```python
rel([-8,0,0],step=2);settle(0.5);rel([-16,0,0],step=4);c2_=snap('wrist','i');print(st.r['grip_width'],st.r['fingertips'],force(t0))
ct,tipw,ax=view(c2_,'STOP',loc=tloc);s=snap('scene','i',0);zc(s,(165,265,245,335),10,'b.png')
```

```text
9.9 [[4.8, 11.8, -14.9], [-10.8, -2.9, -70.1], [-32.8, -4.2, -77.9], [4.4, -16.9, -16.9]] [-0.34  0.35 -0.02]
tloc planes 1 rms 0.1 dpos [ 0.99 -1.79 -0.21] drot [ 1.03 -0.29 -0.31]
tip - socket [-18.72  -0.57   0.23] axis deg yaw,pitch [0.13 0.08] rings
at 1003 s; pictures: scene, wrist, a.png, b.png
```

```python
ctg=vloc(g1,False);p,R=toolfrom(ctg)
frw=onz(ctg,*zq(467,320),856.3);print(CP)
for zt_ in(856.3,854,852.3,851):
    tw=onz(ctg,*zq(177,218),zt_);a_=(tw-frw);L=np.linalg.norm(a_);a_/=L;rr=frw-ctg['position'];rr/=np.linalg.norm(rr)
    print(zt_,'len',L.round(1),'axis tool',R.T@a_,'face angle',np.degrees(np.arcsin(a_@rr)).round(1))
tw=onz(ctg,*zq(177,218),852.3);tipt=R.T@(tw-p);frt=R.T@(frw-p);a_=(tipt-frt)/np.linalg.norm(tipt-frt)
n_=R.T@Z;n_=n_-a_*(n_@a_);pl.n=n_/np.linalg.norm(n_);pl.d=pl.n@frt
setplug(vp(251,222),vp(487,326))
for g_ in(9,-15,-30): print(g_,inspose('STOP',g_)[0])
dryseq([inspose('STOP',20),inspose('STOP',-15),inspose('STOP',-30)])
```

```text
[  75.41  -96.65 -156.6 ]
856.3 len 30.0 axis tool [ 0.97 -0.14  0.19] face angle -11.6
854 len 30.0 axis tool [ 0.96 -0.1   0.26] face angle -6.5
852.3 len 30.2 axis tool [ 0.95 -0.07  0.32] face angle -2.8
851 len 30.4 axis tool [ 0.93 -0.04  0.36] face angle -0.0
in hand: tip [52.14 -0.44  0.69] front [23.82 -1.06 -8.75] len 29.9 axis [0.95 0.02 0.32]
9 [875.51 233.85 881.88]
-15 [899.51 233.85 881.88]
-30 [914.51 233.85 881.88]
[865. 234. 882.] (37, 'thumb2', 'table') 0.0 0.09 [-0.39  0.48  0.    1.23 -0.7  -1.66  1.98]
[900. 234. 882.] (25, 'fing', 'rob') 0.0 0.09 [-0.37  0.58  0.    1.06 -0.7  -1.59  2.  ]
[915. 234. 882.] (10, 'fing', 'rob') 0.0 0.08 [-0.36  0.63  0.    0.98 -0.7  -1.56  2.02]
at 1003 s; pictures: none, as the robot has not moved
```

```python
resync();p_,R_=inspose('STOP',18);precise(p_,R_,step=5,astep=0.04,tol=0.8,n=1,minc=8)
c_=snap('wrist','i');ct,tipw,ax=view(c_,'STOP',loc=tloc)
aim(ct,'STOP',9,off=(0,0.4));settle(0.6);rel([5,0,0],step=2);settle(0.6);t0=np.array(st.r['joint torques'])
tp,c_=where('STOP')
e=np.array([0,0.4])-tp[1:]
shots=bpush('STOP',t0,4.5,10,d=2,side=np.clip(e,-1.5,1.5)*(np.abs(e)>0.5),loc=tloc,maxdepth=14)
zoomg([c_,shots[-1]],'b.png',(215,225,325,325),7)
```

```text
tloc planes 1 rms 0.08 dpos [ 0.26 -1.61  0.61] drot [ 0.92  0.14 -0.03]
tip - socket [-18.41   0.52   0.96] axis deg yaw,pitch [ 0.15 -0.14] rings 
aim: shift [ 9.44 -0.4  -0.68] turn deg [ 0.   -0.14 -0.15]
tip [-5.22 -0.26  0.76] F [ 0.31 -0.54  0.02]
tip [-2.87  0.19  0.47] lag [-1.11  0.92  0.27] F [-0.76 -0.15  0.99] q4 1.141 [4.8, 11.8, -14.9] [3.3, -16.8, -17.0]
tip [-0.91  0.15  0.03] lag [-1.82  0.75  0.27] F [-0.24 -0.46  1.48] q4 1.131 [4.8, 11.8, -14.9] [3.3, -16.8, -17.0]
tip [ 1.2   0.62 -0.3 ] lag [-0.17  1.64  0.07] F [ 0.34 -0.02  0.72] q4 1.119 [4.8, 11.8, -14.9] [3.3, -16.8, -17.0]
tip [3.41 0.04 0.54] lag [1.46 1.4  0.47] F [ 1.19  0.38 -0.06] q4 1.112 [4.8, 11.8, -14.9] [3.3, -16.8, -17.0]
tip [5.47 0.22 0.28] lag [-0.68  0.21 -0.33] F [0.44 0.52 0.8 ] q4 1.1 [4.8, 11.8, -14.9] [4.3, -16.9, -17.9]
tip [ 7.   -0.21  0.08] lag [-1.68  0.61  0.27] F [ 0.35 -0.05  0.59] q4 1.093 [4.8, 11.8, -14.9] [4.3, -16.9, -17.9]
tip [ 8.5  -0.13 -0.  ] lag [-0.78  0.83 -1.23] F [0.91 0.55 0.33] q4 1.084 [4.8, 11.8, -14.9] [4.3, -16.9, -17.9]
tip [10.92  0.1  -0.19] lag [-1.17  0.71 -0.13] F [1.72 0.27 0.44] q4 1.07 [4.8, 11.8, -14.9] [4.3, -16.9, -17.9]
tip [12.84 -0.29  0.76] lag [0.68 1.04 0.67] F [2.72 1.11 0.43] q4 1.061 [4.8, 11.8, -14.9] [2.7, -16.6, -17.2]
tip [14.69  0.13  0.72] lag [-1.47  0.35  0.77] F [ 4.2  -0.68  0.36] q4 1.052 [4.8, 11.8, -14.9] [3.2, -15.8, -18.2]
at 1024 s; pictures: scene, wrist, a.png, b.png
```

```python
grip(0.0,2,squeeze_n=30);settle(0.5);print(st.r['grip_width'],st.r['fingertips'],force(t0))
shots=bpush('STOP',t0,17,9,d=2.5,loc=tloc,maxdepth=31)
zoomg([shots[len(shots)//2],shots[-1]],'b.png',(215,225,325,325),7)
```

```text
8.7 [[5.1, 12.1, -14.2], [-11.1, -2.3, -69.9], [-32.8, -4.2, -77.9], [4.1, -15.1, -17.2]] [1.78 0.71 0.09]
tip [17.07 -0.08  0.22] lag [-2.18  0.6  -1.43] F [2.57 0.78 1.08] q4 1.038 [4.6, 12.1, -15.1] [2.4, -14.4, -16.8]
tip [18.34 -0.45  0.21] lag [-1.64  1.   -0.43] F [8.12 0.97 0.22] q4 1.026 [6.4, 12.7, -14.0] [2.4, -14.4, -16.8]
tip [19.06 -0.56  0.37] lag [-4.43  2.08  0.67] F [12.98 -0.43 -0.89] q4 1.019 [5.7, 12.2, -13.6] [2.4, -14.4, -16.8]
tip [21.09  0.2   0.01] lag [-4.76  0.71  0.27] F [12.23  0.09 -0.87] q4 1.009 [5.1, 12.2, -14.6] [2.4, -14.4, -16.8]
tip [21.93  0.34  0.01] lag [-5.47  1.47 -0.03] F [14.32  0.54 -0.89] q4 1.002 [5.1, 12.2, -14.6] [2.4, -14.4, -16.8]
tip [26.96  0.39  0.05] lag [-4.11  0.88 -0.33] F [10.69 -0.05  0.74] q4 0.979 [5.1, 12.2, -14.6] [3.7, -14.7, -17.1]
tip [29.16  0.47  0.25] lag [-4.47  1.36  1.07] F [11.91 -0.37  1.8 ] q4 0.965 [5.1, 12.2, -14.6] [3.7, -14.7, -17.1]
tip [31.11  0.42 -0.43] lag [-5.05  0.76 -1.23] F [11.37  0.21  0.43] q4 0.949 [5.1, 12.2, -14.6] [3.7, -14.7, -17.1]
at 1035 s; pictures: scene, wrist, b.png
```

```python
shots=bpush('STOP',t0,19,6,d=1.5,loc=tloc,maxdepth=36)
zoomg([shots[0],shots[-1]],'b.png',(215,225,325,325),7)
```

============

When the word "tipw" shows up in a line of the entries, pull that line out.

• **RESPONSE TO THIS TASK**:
ct,tipw,ax=view(c2_,'STOP',loc=tloc);s=snap('scene','i',0);zc(s,(165,265,245,335),10,'b.png')
c_=snap('wrist','i');ct,tipw,ax=view(c_,'STOP',loc=tloc)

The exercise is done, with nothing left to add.